具体而言,在“其他涉日活动”类别下,该平台不仅发布了一些日本国内的活动,特别是展现中日交流的活动,而且还发布了中国国内正在或即将举办的涉及日本的活动;在“日本社会情况”类别下,主要包括日本科技发明、体育运动、社会风俗、焦点事件和奇闻轶事等内容;在“日本旅游美景”类别下,主要包括日本各旅游景点介绍、线路和玩法推荐、住宿信息等;在“日本影视音乐”类别下,主要是对即将在中国上映的日本电影进行宣传介绍,并推送以动漫歌曲为代表的、广为中国民众所熟知的日语歌曲;在“使领馆活动”类别下,既有日本驻华使领馆针对中国民众开展的日本文化普及讲座,也有中日两国社会人士在使领馆内举办的各种沙龙和聚会等;在“日本饮食文化”类别下,主要是介绍日本各地的著名美食、食物烹饪技巧等;在“投票抽奖”类别下,主要是发动中国民众就他们最喜欢的日本动漫、电影、书籍和景点等进行投票,并适时进行抽奖;在“赴日留学资讯”下,主要介绍日本各高校的历史沿革、奖学金、费用和住宿条件等情况;在“其他信息”类别下,主要是日本驻华使领馆的放假通知;在“官员致辞”类别下,发布的信息主要涉及日本国内政府官员、驻华大使和公使参加中日交流活动的讲话;在“日本工匠技艺”下,主要介绍了日式风铃、和风团扇、和风发簪、和伞以及木屐等产品的制作工艺,展现了日本制造业的工匠精神;在“日本人物专栏”类别下,主要是介绍日本某一领域的著名人士以及积极开展对华交流的日本人;在“日本著作书籍”类别下,则主要是介绍日本的畅销书籍以及展现日本文化传统的人文艺术类读物。

当新媒体与公共外交结合起来时,公共外交便能更有效地将大众传播和人际传播相结合,在信息传播互动性、双向性的基础上,实现对目标受众的“精确打击”。

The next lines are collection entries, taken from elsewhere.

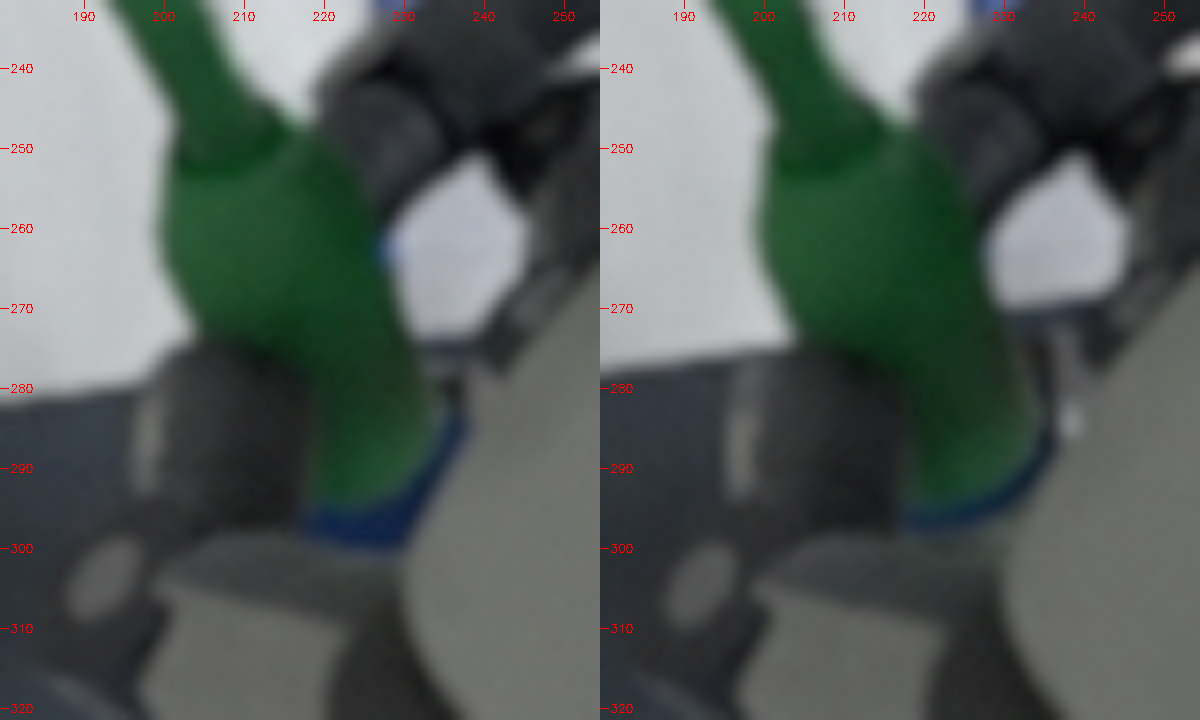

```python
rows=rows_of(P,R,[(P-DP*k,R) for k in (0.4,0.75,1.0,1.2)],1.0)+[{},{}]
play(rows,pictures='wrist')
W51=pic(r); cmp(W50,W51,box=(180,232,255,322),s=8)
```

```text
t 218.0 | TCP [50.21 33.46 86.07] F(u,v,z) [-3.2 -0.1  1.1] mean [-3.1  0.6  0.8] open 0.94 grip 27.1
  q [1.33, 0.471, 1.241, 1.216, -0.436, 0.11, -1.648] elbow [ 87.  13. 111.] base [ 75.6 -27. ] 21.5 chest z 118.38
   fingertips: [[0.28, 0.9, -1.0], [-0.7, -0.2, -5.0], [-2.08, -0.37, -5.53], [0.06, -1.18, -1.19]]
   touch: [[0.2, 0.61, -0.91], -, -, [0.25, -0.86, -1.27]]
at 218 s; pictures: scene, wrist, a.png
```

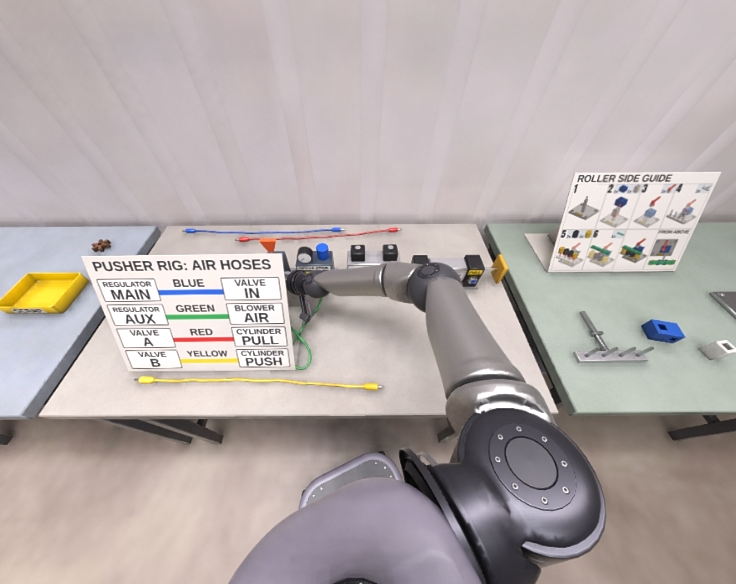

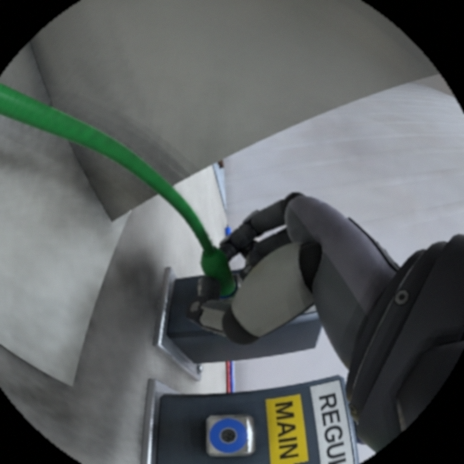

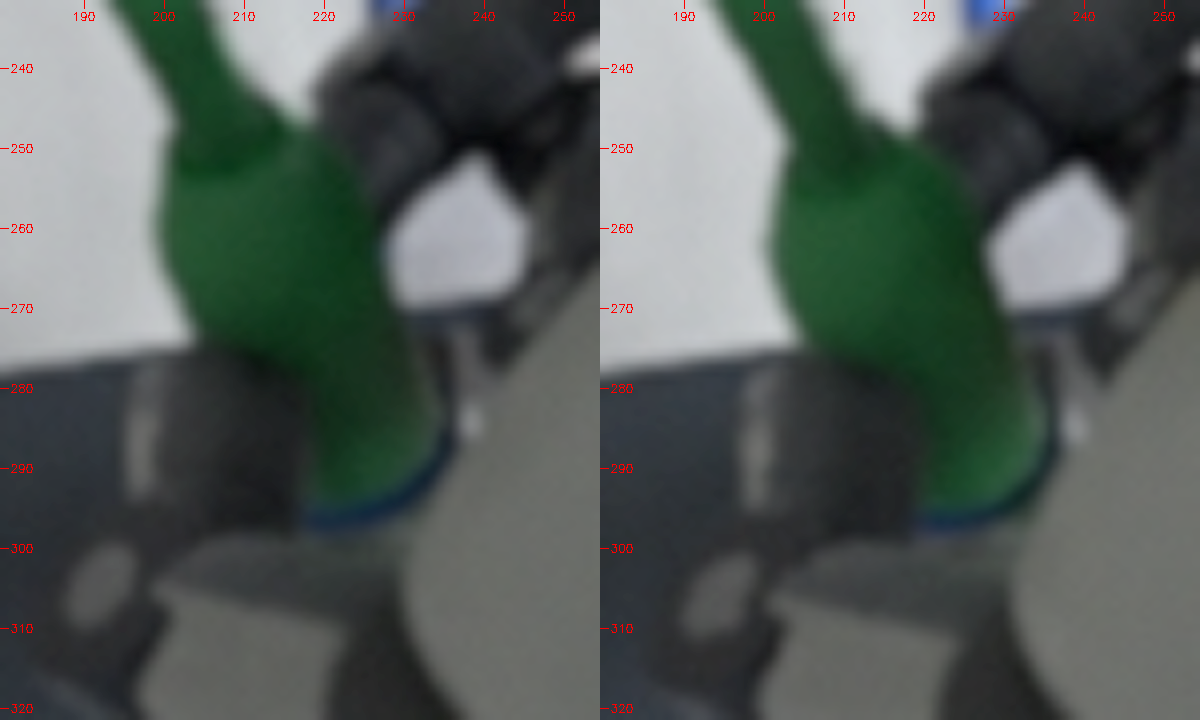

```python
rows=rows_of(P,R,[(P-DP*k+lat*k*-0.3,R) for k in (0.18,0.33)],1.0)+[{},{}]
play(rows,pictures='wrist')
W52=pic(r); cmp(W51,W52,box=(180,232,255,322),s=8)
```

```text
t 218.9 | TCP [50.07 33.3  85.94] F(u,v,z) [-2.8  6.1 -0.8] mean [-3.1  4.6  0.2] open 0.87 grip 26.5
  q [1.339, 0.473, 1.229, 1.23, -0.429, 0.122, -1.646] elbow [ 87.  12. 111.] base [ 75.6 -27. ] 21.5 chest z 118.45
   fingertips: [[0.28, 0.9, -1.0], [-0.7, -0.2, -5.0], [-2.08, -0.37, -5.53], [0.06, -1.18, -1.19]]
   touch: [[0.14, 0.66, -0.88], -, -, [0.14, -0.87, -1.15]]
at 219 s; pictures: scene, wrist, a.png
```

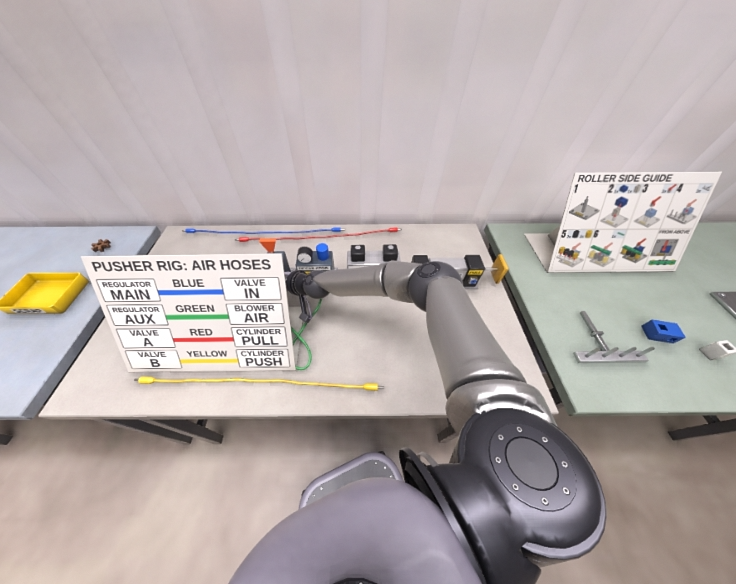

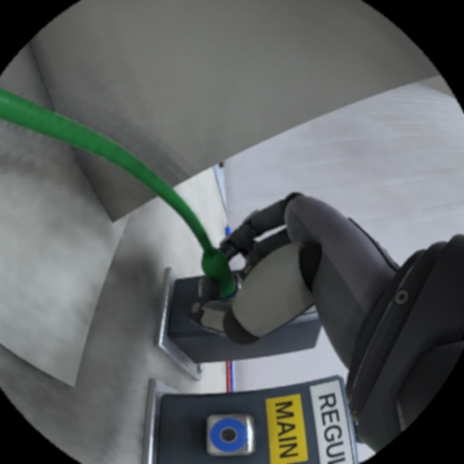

欧亚:“新媒体:‘把公共外交做到指尖’”,《世界知识》,2011年第12期,第49页。与传统媒体相比,新媒体是一种真正将“公共外交做到民众指尖”的传播形式,它让公共外交变得更加注重目标公众的反馈和参与,从“发送—接受”的单向信息传递转变成双向交流和分享,改变了传统媒体时代信息传播“传而不变”“听而不闻”的状态。王莉丽:“反思新媒体时代的公共外交”,《中国社会科学报》,2012年5月2日。如今,西方国家的推特(Twitter)、脸谱(Facebook)和中国的新浪微博、微信公众平台等,都是开展新媒体公共外交的重要载体。本文的着眼点即其中的微信公众平台。上文围绕公共外交与新媒体公共外交阐释的相关概念及其关系,详见图1。

  

图1 公共外交与新媒体公共外交的关系

 

资料来源:笔者自制。

二、日本对华新媒体公共外交的现状

微信公众平台是腾讯公司在微信的基础上新增的功能模块。通过这一平台,微信用户能够与特定群体实现文字、图片、语音、视频的全方位沟通和互动。作为对华新媒体公共外交政策的具体执行者,日本驻华大使馆在2014年开通了官方微信公众平台(japanembassy),直接与中国普通民众进行交流。下文将依托这一微信公众平台,采用数据统计和文本分析的方法,对日本开展对华新媒体公共外交的现状进行考察。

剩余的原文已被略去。